Pasta is such a convenient food and it’s made in a million ways all over the planet. Accordingly, it will taste everything from boring, to vibrant, from disgusting to heavenly. Don’t believe anybody who tells you they don’t like pasta. Most likely they have not tasted the real thing.

Sorry to be smug, but the real thing is made and cooked like Italians do. We do so few things really well in this crazy country. Pasta is one.

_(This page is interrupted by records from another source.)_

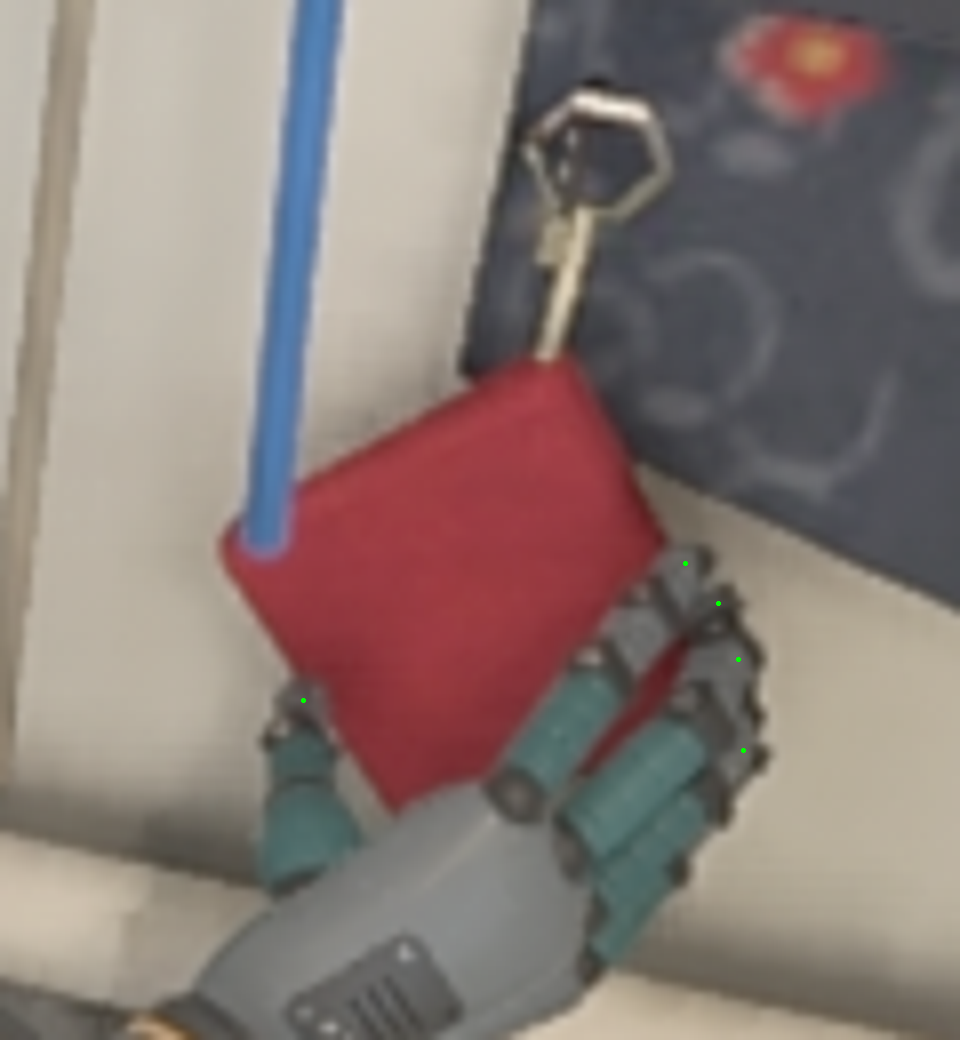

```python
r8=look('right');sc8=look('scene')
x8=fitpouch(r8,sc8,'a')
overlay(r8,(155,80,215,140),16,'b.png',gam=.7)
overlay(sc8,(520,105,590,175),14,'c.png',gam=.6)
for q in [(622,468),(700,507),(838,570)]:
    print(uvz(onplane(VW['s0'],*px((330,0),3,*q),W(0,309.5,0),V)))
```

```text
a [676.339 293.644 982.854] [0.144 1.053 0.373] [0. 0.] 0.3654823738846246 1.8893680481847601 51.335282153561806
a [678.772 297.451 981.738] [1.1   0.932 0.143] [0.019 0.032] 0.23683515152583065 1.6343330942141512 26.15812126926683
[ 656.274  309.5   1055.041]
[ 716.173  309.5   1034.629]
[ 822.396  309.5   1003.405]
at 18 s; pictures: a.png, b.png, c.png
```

However, even if you don’t have it in the genes, you can make magic with our national starch.

Let’s see, did you buy good quality, durum-wheat, bronze-drawn spaghetti? Even better, did you just make some fantastic noodles or ravioli? Did you make some sauce?

Fine. Now you need a really large pan, better a tall stockpot, water and salt. You also need a shallow pan to assemble sauce and pasta. For this purpose, I prefer to use a wok-like pan which in Italy is called saltapasta.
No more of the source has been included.